Fermentation and Sulfur Reduction in the Mat-Building Cyanobacterium Microcoleus chthonoplastes.

The mat-building cyanobacterium Microcoleus chthonoplastes carried out a mixed-acid fermentation when incubated under anoxic conditions in the dark. Endogenous storage carbohydrate was fermented to acetate, ethanol, formate, lactate, H(inf2), and CO(inf2). Cells with a low glycogen content (about 0.3 (mu)mol of glucose per mg of protein) produced acetate and ethanol in equimolar amounts. In addition to glycogen, part of the osmoprotectant, glucosyl-glycerol, was degraded. The glucose component of glucosyl-glycerol was fermented, whereas glycerol was released into the medium. Cells with a high content of glycogen (about 2 (mu)mol of glucose per mg of protein) did not utilize glucosyl-glycerol.
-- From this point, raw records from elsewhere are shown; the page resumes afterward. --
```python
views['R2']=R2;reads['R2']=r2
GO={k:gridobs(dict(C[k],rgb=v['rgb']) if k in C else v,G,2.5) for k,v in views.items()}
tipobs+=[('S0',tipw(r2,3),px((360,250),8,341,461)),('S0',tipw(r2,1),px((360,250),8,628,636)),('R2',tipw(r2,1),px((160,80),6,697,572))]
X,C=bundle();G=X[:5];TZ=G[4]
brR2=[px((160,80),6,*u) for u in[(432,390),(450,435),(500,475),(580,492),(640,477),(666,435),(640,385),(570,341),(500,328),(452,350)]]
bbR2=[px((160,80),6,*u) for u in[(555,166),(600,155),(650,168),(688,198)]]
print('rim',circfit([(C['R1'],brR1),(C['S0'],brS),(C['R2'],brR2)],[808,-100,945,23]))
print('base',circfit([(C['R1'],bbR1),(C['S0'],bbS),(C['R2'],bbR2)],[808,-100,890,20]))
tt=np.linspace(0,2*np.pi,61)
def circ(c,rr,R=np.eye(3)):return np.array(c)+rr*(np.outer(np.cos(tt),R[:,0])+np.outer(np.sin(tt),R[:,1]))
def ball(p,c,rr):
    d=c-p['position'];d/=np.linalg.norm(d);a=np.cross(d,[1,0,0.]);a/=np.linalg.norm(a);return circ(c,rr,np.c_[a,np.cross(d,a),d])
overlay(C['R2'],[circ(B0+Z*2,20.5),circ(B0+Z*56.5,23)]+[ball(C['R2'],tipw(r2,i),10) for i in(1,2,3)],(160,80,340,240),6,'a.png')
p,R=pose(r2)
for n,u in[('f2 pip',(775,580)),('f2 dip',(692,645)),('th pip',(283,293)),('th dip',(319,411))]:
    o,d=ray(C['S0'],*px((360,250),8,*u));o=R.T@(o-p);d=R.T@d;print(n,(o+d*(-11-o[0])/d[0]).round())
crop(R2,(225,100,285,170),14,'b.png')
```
These cells produced more acetate than ethanol. M. chthonoplastes was also capable of using elemental sulfur as the electron acceptor during fermentation, resulting in the production of sulfide. With sulfur present, acetate production increased whereas ethanol production decreased. Also, less formate was produced and the evolution of hydrogen ceased completely. In general, the carbon recoveries were satisfactory but the oxidation-reduction balances were too high. The latter could be explained by assuming the reduction of ferric iron, which is associated with the cells, mediated by the oxidation of formate. The switch from photoautotrophic to fermentative metabolism did not require de novo protein synthesis, and fermentation started immediately upon transfer to dark anoxic conditions. From the molar ratios of the fermentation products and from measurement of enzyme activities in cell extracts, we concluded that glucose derived from glycogen and glucosyl-glycerol is degraded via the Embden-Meyerhof-Parnas pathway.